Имя автора манускрипта доподлинно неизвестно. Бактрия, I век до н. э.
Я предпочел бы умолчать эту историю, позволить ей увязнуть в песках забвения. Но вот уже на протяжении многих лет обет молчания терзает меня изнутри, от чего я теряю сон и рассудок. Вопреки высшим порывам здравомыслия я оставляю частичку своей души на этом куске пергамента.
Люди другой эпохи вскроют моё послание, и моя колесница вновь пронесется по созвездиям бытия. Ведь мысли и идеи способны плыть по течению хроноса бесконечно. Мысли, как эфир, пронизывают сознание людей сквозь время. Подвиги героев живы, пока жива память о них. Труды выдающихся мудрецов прорастают, подобно семенам, в умах множества людей. Эта память поддерживается философской традицией – формой сохранения и передачи опыта из поколения в поколение. И, конечно, это делает возможным диалог между людьми разных исторических периодов.
Я же не стремлюсь увековечить себя. Признание и слава для меня слишком эфемерны. К моему сожалению, я не способен полностью вырвать себя из описания тайны, что так бережно хранила моя память, долгие годы укрывая ее от мира. Чтобы не терять нить истории, я начну с себя, но предпочту остаться безымянным.
Мне посчастливилось появиться на свет в величайшем из городов своей эпохи. Город располагался на пересечении морских и речных путей, вблизи живописных и плодородных долин и оазисов. Городские улицы украшали изящные сады, колонны и арки, мраморные изваяния. Над архитектурой города трудились лучшие мастера и скульпторы. В гавань прибывали корабли со всего света. Город располагал известным на весь эллинский мир мусейоном и библиотекой. Странник мог найти там всё, что пожелает.
И в отношении моего происхождения судьба оказалась ко мне благосклонной. Я принадлежал к аристократическому роду. Мой дед, а затем и мой отец были на хорошем счету у правящей династии. Мы были богаты и влиятельны. Тогда я думал, что мне обещано большое будущее. Я рос в атмосфере сформировавшихся в моём окружении идеалов – а именно в культе власти и роскоши. Но даже это ещё не было обеспечено одним лишь правом моего рождения – я нуждался в образовании.

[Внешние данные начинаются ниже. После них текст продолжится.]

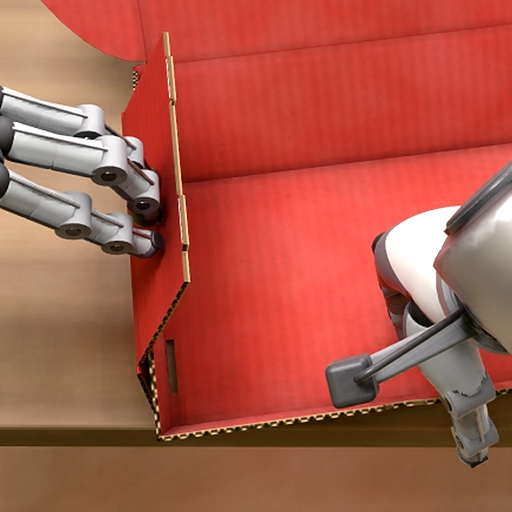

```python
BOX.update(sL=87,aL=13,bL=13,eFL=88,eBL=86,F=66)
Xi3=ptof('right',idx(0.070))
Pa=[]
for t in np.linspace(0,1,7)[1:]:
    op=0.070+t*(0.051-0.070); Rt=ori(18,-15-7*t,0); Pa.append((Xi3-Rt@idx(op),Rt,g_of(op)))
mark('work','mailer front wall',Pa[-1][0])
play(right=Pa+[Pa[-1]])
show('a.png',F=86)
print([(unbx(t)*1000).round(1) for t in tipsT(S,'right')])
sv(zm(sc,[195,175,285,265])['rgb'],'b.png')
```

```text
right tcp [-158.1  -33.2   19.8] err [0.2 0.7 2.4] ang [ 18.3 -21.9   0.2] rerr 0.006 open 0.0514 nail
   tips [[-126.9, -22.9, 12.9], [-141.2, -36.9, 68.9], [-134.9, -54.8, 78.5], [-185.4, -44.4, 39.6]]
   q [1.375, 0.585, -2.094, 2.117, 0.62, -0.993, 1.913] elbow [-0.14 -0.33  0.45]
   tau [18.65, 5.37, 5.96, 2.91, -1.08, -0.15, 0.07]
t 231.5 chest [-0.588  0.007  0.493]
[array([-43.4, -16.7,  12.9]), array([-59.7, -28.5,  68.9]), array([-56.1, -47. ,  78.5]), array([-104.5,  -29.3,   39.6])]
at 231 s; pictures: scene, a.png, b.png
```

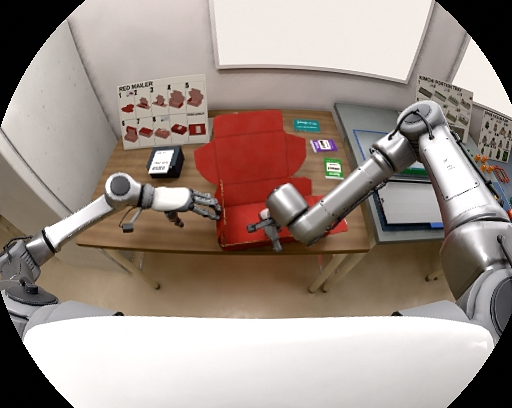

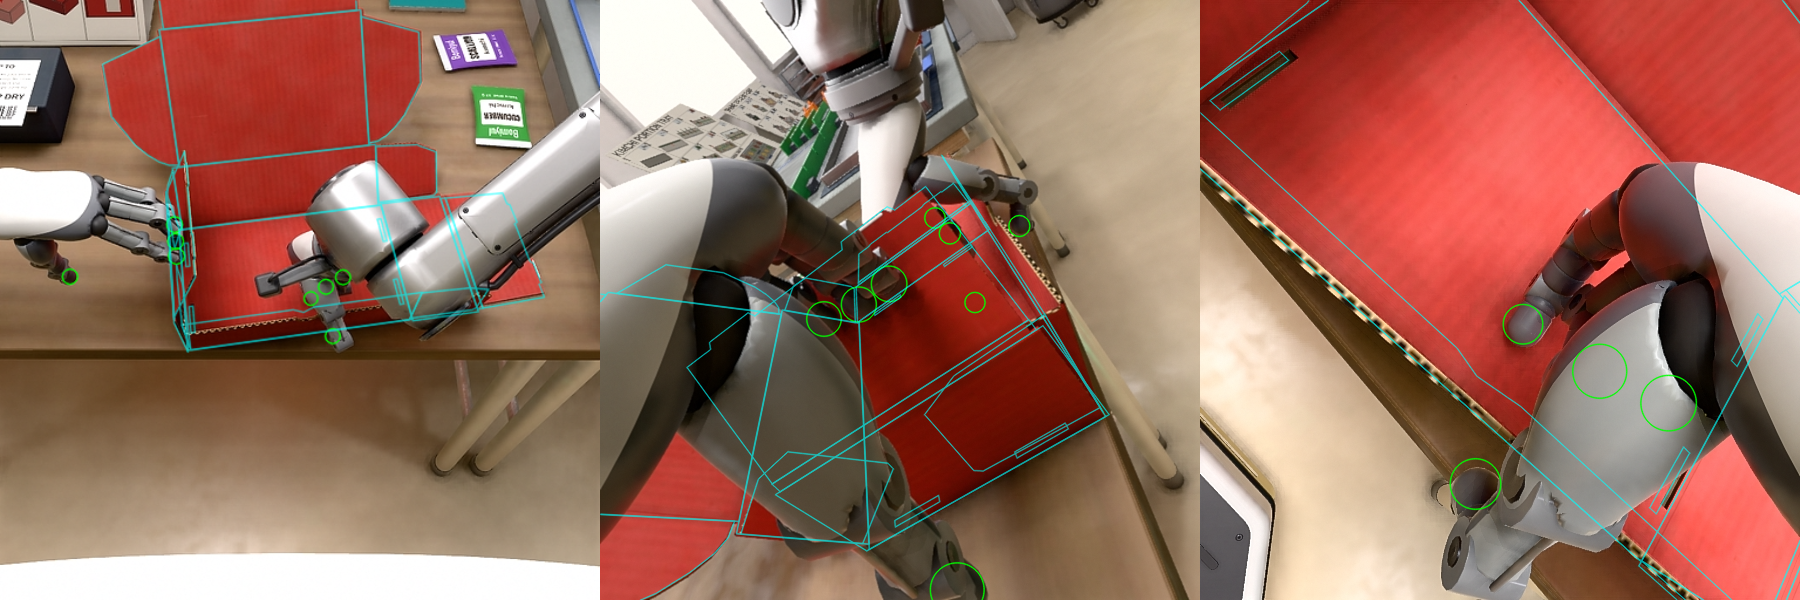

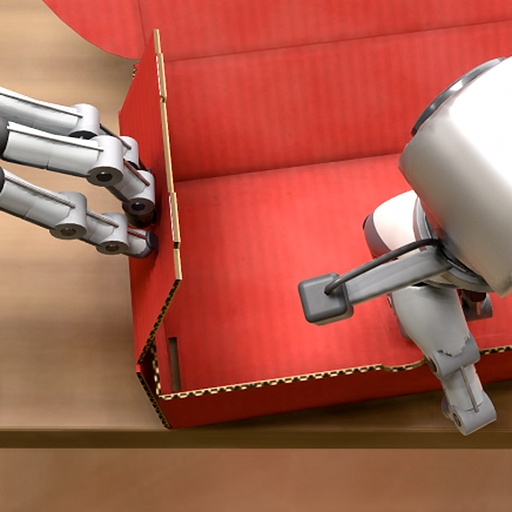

Мой отец определил меня в гимнасий. Поначалу я не слишком увлекался наукой. Какой был смысл заниматься столь скучными делами, осмыслять все эти сложные категории, когда ко мне и так были приставлены именитые софисты? Признаюсь, мне нравилось изучать письмо и упражняться в борьбе. В первом я видел хоть какую-то пользу, а второе даровало мне ощущение силы и превосходства.
Я неоднократно брал верх в состязаниях по борьбе. Дни состязаний были для меня волнительными – в такие дни я испытывал особый трепет. А победы дарили мне неподдельное чувство эйфории. Бывало, что я получал удовольствие от самой борьбы, но триумф по-настоящему опьянял меня. Причем чем выше был пик тревоги перед схваткой, тем слаще был вкус победы. После таких побед я погружался в состояние умиротворения и неги. Мне бы хотелось, чтобы эти мгновения не были столь скоротечными.